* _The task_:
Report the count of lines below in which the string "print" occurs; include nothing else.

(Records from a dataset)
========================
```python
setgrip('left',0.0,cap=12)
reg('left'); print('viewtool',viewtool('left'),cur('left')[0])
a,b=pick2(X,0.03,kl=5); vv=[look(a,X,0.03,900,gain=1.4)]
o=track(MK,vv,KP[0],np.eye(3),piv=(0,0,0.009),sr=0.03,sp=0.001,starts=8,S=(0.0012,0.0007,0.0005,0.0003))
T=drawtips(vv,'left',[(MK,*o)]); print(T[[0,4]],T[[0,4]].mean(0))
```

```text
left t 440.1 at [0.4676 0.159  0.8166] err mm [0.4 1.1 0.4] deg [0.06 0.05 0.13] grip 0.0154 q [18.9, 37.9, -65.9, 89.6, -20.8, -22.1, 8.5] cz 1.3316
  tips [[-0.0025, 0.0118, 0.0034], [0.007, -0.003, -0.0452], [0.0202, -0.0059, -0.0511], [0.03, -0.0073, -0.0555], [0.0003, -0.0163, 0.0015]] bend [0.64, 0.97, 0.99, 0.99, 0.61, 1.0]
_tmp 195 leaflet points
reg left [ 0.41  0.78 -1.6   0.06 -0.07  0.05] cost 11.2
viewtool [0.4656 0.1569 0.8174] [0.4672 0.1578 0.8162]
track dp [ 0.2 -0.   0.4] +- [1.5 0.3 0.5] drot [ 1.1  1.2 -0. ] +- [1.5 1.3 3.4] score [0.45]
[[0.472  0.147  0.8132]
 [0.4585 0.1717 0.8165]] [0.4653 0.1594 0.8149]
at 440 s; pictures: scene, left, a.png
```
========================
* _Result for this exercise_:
2